Mind Control

“I don't want to hear your hidden messages. Every time you talk, another thought persists.”

Anger in the wake of digital mediation.

Writing, playing, seeing, and listening to hardcore punk music was a creative and cathartic means of processing difficult emotions throughout my adolescence and into my college years that I will cherish always.

Mind Control was a hardcore punk band active from 2013–2017, named in reference to the mass onset of digital mediation in modern society.

The band started shortly after Tristan Harris released his presentation, A Call To Minimize Distraction & Respect Users' Attention, while he was working at Google, which immediately went viral within the company and seeded a cascade of whistleblowing that informed how misaligned incentives in Big Tech can be changed.

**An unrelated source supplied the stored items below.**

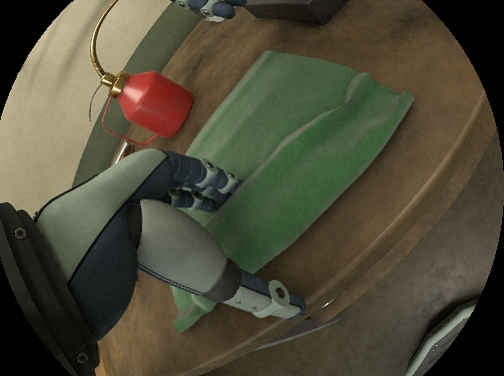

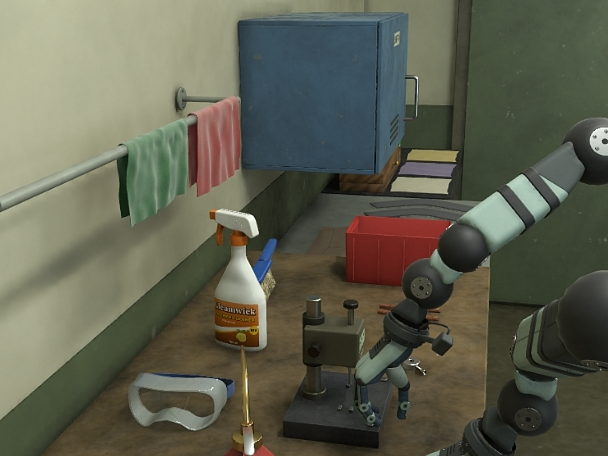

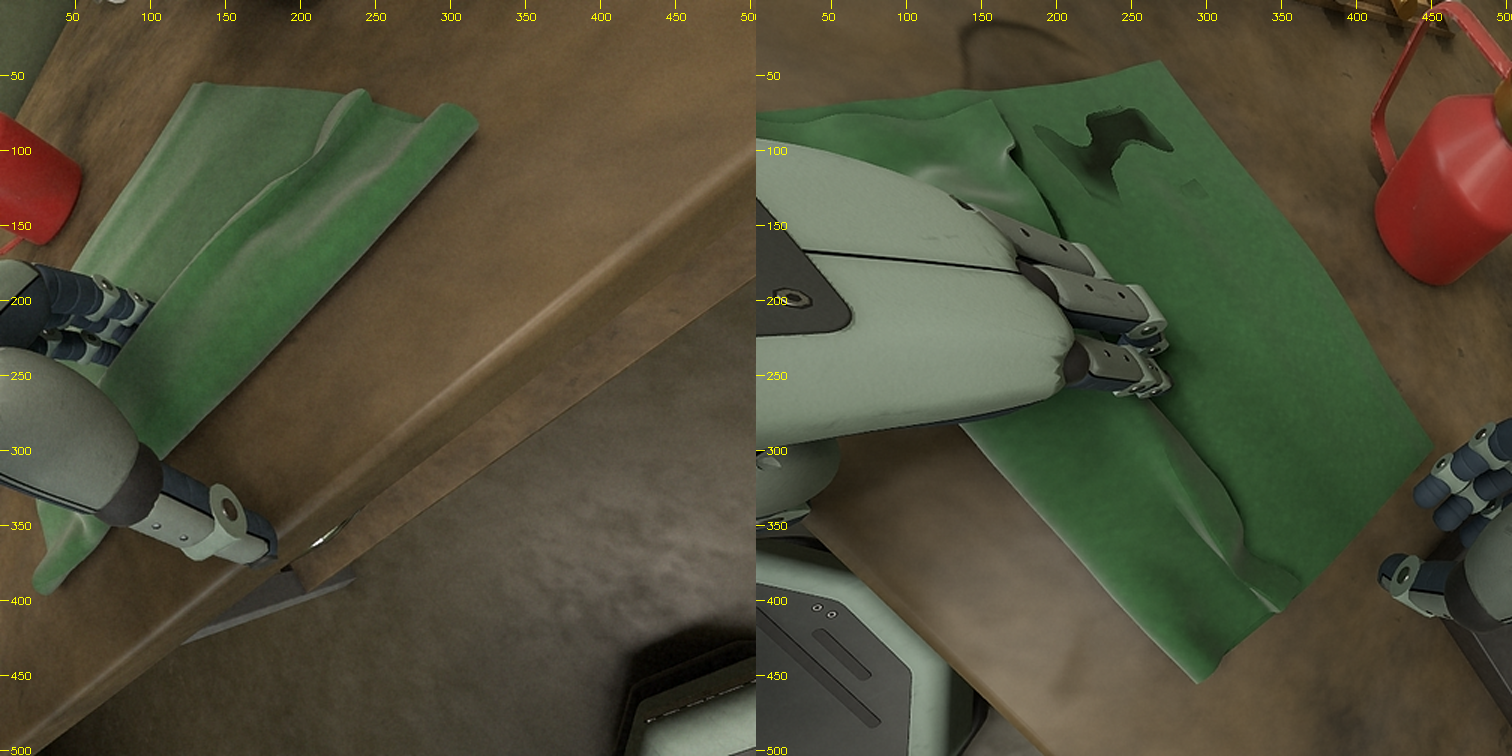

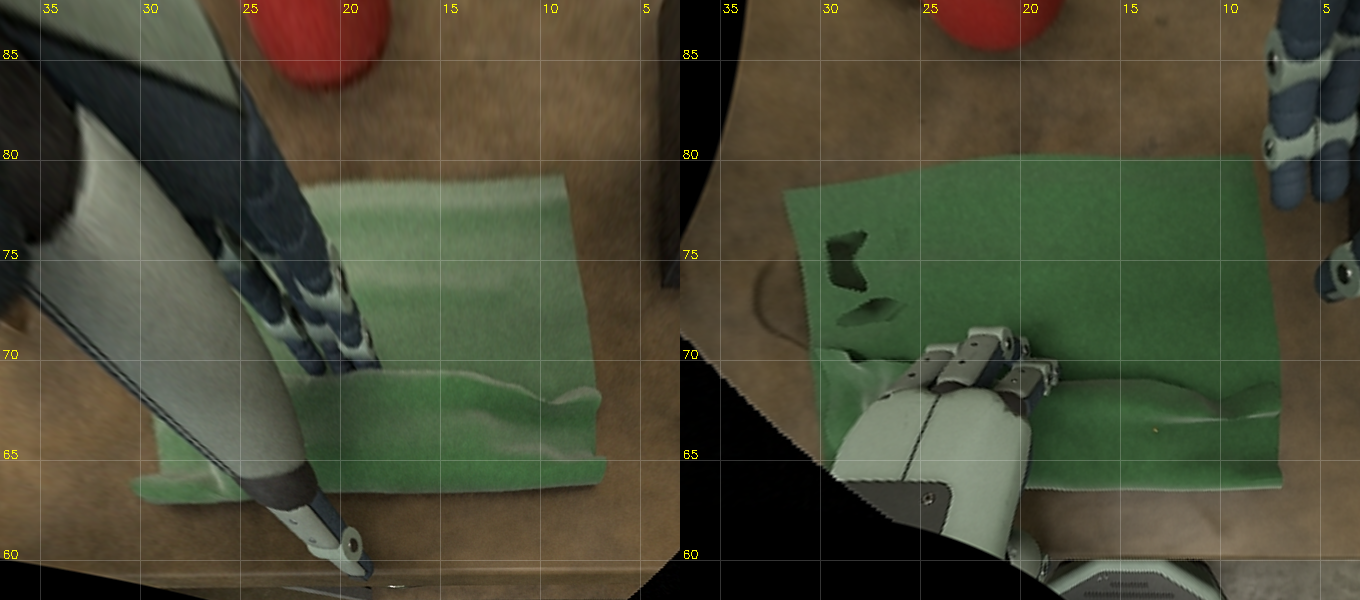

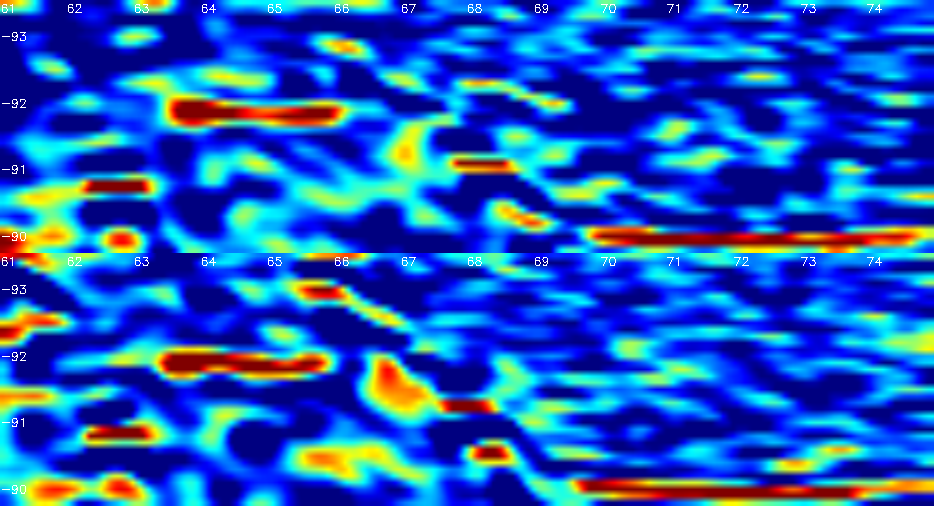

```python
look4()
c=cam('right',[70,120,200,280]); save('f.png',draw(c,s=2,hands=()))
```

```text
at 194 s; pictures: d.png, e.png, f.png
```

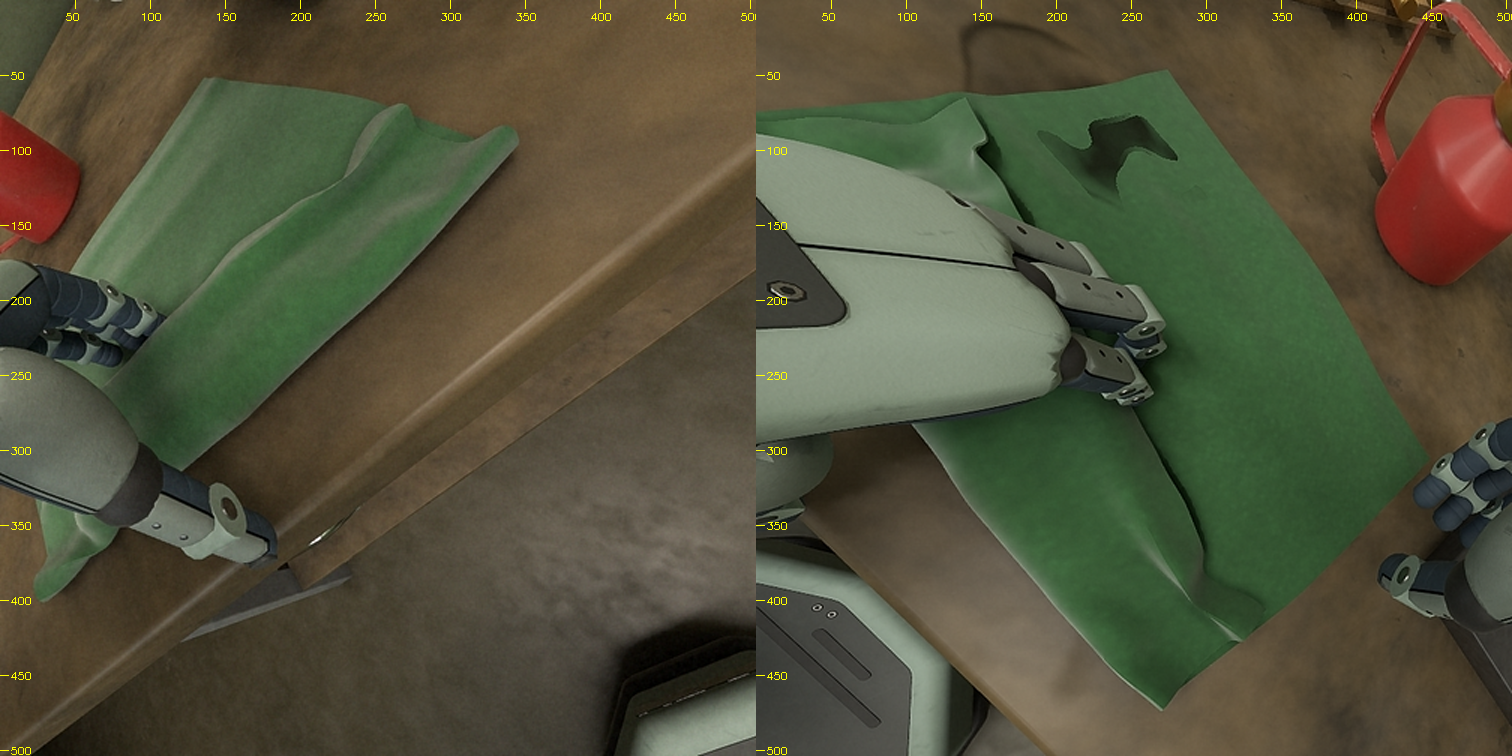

I was an early observer of the societal neuroses Big Tech manufactured through manipulative technology, and this band was an expression of my anger in the face of that. Over a decade later, Tristan's message was largely ignored and the incentives have only gotten worse—now seeping into generative AI.

I did vocals in Mind Control, writing lyrics about automated banality, mediated communication, and ideological capture. We released a few cassettes and a self-titled 7", which included tracks like Robot Mode, Dead Communication, and Trends—respectively about life reduced to an automated schedule, texting replacing genuine conversation, and surrendering oneself to mimetic trends at the expense of one's integrity.

These songs were written and performed years before the attention economy was something most people talked about. It's an early version of the same argument I'm still making, just louder.